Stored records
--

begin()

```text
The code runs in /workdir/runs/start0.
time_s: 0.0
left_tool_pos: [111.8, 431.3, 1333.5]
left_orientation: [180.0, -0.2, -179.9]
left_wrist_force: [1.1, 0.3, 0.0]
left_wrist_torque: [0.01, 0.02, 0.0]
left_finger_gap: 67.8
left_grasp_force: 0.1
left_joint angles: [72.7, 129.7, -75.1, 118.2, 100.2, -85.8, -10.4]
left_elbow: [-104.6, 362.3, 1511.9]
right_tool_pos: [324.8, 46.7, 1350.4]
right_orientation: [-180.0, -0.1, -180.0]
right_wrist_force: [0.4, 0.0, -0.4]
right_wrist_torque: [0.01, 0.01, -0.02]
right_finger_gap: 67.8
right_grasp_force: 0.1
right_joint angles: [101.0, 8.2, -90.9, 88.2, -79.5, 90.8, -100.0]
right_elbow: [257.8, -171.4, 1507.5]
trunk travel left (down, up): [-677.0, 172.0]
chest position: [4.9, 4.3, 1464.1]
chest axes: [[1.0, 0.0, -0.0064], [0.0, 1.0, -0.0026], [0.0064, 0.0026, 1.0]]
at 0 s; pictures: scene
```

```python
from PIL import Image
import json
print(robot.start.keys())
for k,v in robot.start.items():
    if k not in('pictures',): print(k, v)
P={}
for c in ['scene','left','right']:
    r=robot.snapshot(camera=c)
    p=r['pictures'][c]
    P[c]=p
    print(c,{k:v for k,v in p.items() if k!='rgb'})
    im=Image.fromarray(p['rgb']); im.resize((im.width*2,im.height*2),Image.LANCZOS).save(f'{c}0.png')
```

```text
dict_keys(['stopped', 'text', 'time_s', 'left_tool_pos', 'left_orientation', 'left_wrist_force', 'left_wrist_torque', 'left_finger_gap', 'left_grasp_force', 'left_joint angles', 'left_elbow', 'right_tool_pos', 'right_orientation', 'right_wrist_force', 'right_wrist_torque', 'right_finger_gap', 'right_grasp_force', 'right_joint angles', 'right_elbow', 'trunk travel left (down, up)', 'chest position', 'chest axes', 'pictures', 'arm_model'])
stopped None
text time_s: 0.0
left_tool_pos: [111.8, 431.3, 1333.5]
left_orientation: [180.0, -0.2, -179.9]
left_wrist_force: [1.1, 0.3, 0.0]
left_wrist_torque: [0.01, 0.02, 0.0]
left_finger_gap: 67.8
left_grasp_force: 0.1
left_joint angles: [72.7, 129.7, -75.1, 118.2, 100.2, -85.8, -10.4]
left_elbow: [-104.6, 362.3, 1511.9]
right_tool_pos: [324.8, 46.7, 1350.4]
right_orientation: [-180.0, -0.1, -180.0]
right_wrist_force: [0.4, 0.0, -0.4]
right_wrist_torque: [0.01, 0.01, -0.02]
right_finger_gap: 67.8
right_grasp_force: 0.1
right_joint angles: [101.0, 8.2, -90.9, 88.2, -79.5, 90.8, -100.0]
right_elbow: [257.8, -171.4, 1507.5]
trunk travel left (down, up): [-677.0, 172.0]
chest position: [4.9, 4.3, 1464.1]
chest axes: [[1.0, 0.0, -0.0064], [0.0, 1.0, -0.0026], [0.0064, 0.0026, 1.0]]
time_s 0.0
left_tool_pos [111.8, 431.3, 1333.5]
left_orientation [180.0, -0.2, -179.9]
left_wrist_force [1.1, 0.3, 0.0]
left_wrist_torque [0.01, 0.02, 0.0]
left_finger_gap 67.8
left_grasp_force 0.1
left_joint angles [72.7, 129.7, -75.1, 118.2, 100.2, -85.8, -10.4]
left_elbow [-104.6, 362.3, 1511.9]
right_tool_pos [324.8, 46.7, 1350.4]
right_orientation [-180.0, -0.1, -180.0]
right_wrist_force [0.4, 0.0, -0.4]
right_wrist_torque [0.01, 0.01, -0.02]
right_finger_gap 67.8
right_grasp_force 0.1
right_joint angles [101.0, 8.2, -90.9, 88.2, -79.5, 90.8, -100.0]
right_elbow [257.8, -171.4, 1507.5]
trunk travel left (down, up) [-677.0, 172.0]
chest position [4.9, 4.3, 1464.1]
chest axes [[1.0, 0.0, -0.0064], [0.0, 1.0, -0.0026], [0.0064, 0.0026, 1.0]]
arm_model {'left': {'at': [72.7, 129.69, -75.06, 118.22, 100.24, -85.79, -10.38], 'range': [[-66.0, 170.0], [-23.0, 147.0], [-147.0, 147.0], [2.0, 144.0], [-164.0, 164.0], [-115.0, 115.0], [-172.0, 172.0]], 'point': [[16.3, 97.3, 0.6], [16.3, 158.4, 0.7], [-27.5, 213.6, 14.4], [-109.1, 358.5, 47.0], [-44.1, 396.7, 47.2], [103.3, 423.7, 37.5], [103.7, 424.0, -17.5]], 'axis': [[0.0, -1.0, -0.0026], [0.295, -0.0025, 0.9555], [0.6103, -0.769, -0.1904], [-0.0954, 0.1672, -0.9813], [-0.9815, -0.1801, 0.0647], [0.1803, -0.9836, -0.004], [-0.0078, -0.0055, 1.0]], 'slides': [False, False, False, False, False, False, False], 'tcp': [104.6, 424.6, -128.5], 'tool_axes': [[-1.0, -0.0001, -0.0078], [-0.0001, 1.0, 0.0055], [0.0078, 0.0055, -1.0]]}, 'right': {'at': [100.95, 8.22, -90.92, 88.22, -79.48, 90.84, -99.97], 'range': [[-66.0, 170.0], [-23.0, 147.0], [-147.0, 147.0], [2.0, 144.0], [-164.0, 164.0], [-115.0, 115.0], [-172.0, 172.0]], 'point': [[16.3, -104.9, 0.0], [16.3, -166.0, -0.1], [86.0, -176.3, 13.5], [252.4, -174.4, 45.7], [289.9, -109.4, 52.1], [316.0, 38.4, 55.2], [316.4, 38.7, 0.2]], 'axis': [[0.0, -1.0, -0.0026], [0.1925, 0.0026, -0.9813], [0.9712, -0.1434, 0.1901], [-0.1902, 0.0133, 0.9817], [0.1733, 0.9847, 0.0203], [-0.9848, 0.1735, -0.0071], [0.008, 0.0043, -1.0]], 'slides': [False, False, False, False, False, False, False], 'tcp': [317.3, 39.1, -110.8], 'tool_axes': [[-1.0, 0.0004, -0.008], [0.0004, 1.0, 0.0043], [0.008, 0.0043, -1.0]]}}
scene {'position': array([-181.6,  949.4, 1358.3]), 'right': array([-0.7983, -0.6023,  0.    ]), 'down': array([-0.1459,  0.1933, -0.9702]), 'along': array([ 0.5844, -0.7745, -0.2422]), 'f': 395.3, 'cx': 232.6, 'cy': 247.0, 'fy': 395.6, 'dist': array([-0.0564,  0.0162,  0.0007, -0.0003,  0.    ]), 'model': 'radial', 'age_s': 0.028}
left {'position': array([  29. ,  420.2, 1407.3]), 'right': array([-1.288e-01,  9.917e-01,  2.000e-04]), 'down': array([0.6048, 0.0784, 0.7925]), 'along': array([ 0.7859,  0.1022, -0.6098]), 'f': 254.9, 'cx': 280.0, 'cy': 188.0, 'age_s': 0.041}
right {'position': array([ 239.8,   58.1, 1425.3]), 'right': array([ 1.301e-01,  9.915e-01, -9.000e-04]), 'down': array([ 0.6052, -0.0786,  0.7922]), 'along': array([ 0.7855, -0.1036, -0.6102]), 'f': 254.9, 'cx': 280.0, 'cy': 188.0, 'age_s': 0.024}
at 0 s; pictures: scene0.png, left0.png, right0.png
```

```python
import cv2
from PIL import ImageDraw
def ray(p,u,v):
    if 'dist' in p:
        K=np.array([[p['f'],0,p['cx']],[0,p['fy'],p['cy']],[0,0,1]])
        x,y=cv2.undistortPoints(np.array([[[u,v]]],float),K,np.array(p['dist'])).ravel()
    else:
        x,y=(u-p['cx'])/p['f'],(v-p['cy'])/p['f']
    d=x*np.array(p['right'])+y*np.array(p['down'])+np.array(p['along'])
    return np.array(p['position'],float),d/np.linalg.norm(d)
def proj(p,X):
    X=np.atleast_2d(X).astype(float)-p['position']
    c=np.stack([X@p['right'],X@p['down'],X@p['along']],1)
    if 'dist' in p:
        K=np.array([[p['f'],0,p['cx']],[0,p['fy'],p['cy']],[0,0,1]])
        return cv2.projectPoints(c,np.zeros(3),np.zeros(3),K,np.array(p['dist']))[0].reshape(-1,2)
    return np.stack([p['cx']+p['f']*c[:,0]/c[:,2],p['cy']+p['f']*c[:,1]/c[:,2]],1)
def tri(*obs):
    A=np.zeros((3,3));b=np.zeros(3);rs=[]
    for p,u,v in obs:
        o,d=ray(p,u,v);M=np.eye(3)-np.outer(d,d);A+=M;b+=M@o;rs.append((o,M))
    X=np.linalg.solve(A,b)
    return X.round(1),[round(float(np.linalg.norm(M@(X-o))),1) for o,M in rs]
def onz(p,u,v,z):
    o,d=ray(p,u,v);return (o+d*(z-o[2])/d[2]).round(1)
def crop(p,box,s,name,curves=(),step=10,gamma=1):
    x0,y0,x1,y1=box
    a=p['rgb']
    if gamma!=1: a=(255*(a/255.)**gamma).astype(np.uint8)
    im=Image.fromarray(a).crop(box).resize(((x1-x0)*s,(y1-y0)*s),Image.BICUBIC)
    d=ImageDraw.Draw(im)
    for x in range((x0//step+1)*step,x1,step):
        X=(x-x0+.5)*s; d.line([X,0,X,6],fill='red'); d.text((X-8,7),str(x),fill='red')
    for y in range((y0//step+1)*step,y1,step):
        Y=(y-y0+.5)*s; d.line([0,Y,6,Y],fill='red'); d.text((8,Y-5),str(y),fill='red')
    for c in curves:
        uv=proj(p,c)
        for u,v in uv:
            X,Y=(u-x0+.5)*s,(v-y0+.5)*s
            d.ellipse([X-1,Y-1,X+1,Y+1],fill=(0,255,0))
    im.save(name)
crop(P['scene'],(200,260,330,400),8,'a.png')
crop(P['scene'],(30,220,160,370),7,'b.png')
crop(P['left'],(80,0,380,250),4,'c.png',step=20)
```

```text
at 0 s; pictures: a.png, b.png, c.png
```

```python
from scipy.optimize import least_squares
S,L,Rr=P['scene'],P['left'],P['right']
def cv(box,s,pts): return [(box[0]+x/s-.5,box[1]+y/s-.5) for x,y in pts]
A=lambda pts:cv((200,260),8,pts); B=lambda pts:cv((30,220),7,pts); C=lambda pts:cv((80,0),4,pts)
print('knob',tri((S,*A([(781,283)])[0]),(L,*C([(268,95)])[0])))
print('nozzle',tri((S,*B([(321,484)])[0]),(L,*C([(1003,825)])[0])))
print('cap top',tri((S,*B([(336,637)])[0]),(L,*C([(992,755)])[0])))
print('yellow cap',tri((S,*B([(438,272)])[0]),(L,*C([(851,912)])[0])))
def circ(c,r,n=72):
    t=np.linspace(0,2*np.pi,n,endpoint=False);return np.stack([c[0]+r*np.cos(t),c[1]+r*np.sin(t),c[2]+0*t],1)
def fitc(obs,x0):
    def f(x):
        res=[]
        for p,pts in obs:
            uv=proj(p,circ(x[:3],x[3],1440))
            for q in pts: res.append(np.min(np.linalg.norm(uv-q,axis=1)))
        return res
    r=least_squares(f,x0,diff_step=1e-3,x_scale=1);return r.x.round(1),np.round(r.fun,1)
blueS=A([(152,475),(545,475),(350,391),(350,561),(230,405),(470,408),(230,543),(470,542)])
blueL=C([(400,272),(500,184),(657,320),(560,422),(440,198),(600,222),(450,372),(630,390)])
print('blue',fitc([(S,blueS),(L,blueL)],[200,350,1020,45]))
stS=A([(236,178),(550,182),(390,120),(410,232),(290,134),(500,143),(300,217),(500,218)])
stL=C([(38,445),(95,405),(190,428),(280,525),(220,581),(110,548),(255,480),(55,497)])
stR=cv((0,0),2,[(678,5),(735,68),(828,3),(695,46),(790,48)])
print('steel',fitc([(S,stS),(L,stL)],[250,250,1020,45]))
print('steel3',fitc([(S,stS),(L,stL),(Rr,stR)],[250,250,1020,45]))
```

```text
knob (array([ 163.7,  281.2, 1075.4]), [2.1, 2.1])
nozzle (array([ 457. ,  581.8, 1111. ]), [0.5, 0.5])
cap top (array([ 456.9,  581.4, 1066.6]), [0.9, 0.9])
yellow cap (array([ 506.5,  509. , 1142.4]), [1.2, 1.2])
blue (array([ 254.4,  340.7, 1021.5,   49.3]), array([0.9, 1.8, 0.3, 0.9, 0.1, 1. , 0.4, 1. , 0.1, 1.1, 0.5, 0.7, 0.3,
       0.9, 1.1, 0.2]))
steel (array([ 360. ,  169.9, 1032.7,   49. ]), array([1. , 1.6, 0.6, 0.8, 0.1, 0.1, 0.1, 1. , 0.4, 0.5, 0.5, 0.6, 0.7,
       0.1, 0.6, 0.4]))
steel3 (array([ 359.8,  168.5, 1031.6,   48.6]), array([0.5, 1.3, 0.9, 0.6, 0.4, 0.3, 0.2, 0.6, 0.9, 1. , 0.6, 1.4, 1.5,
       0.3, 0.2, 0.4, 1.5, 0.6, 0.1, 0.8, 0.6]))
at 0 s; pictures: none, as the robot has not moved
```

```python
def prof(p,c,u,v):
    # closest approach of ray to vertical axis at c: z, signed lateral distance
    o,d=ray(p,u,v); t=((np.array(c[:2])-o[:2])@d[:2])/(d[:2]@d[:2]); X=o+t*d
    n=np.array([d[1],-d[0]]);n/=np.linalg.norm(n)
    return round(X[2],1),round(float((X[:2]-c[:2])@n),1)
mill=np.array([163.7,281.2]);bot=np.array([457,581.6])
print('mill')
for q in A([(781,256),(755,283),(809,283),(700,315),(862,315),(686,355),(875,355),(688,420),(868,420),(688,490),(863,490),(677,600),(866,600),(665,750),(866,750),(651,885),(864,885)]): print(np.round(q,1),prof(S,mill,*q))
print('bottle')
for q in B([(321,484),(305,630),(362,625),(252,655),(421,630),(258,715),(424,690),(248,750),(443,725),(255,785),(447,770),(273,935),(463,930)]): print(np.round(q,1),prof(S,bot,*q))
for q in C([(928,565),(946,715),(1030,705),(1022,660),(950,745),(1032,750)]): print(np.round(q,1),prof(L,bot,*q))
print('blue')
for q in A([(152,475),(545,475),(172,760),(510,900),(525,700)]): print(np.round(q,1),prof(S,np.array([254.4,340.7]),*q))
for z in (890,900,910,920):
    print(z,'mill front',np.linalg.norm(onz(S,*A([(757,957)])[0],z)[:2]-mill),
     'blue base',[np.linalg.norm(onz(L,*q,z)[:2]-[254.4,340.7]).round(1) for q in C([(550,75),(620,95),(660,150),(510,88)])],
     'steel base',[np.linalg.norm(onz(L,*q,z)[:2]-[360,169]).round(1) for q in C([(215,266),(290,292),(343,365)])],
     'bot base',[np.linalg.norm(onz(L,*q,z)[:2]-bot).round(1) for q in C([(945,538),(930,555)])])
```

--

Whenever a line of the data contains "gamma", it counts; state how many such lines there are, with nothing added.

2